Plume of wildfire smoke from recent blazes displayed on the BlueSky site.
Plume of wildfire smoke from recent blazes displayed on the BlueSky site.

The app is just the latest tech tool underdevelopment from the Forest Service lab. Back in 2002, Larkin helped build BlueSky and by the next year, the program was generating daily smoke forecasts. Larkin, a climatologist by training, had studied El Niño while pursuing a doctorate at the University of Washington. Afterward he wanted to find a real-world application for his expertise, leading him to the Forest Service.

“I was able to come in and use fairly standard computer science techniques to encapsulate and build a reusable and easily modifiable framework that turned into BlueSky,” Larkin explained.

The program has evolved and improved after initial snags and hiccups, said Janice Peterson, an air resource specialist for the Forest Service in Seattle.

“It’s really come into its own in the last couple of years,” Peterson said. “It’s really singing. It’s working just so wonderfully and the folks here at the lab literally support it 24-7 during wildfire season.”

And there’s growing demand. This summer’s Okanogan Complex Fire burned more than 500,000 acres in north-central Washington and was the largest wildfire on record for the state. With climate change driving temperatures higher, experts predict that the Northwest’s wildfire season will keep getting worse.

Small, the public health official, remembers a particularly bad fire in the Wenatchee areas in 2012 that churned out 30 days of hazardous air conditions.

“It was really hard to live here,” she said. “You kept thinking it would improve the next day. It kept going on and on.”

The smoke prediction reports from the Pacific Wildland Fire Sciences Lab’s BlueSky program became essential during that stretch.

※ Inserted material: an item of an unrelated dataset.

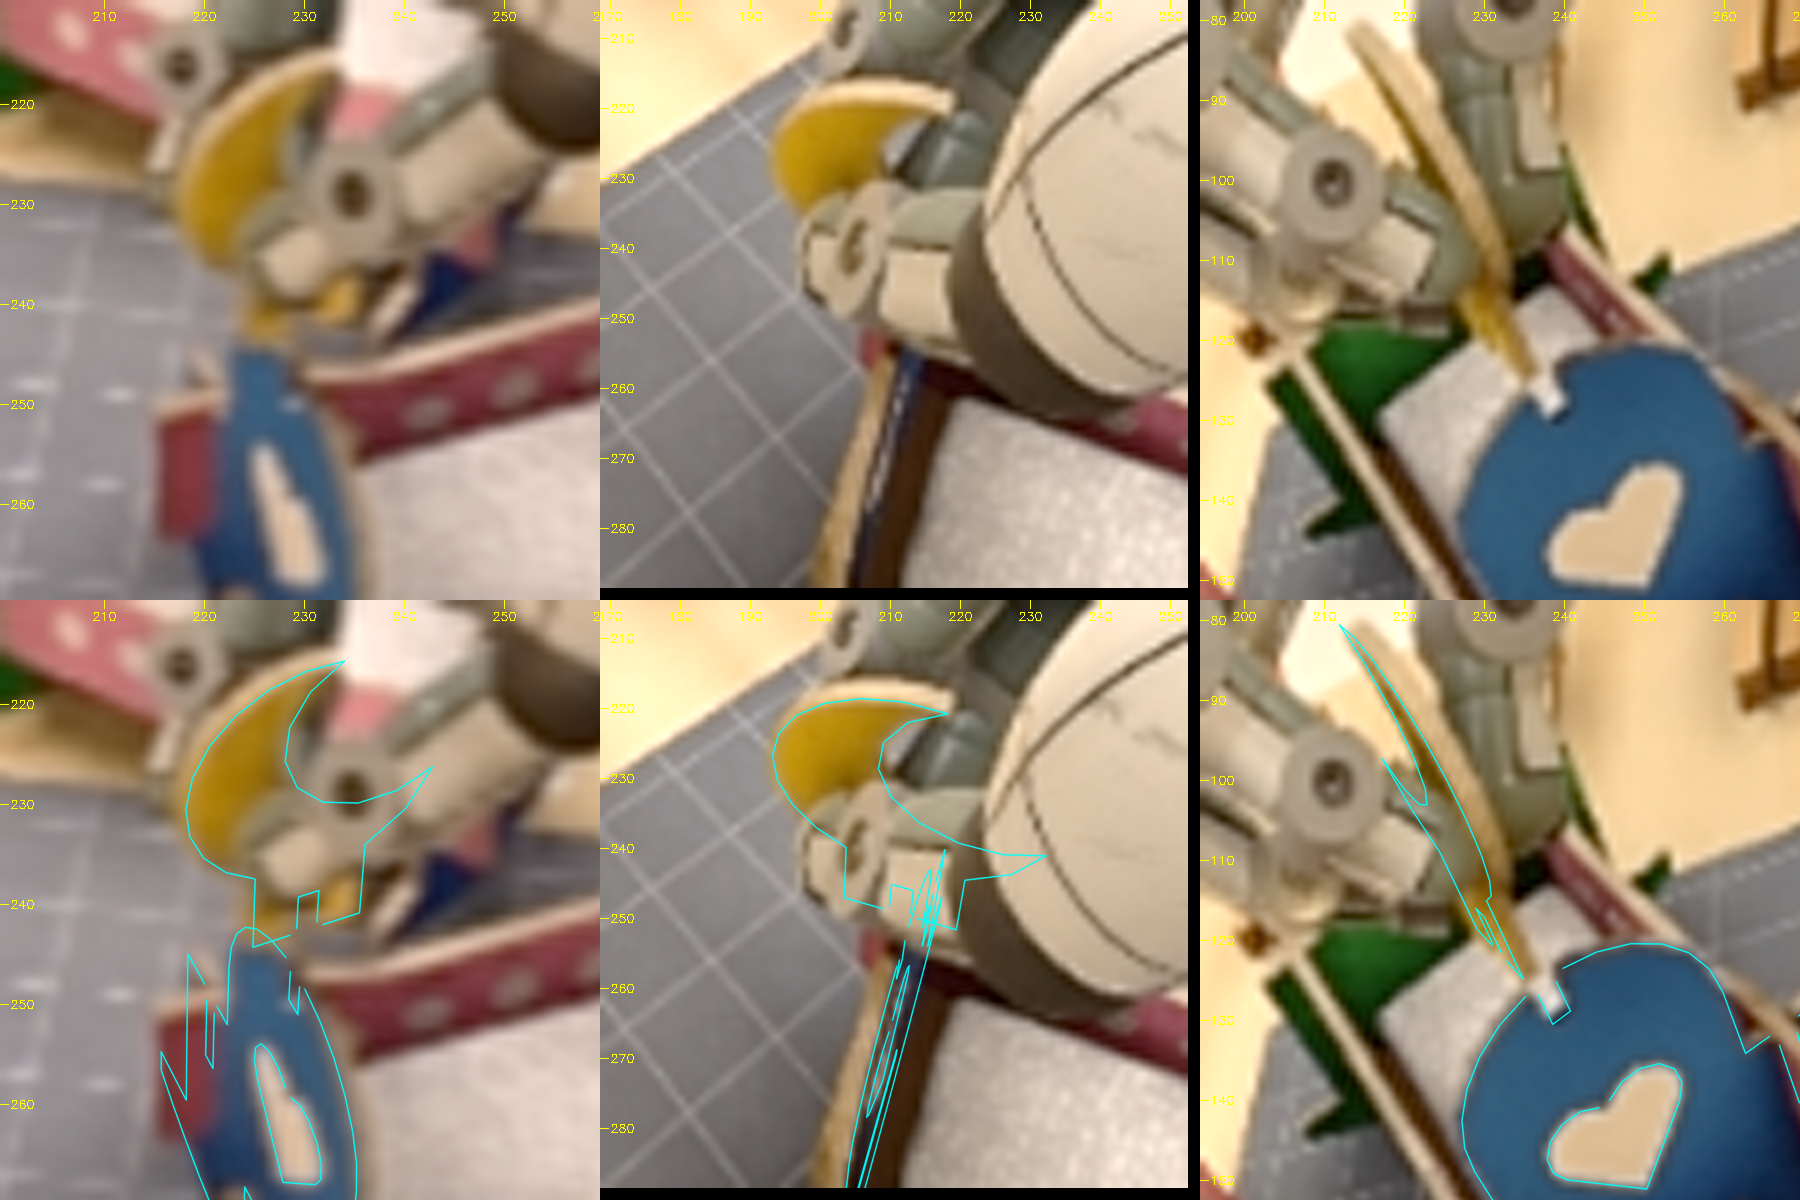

The Forest Service provided three-day forecasts predicting where and when the smoke plumes would be the worst.

“It was really easy to devise a list of helpful information that the public needed, that schools needed, that tourists needed, that people with respiratory issues needed,” Small said.

The reports were detailed enough to say which days and times of day would be smokiest, allowing people to adjust their schedules accordingly. When Small had to issue advisories not to exercise outdoors in Wenatchee, the reports told her which nearby areas had better air quality and she could guide people there.

Janice Peterson, an air resource specialist for the U.S. Forest Service in Seattle.
Janice Peterson, an air resource specialist for the U.S. Forest Service in Seattle.

The BlueSky forecasts were highly accurate. “They were like 98 percent on,” Small said. “It was great what they were predicting.”

The smoke prediction reports are also used to set the dates and times of wildfires that officials intentionally set in order to thin the stock of flammable material in a controlled fashion. The fires are meant to reduce the risk of massive, uncontrolled blazes that can burn hotter and cause greater damage to the environment and people.

But there’s a heated debate taking place between the Forest Service and the state Department of Natural Resources (DNR) about these so-called prescribed burns. As the Seattle Times recently reported, the Forest Service is calling for more of the preventive fires, while DNR is resisting their use — citing rules preventing smoke pollution in settled areas.

Larkin steers clear of the disagreement, offering that he’d like the forecasts from his lab to be part of the solution.

“There is a clear need for advancing and improving the ability to accurately predict smoke from various scenarios,” Larkin said. “That’s one of the things that motivates our research.”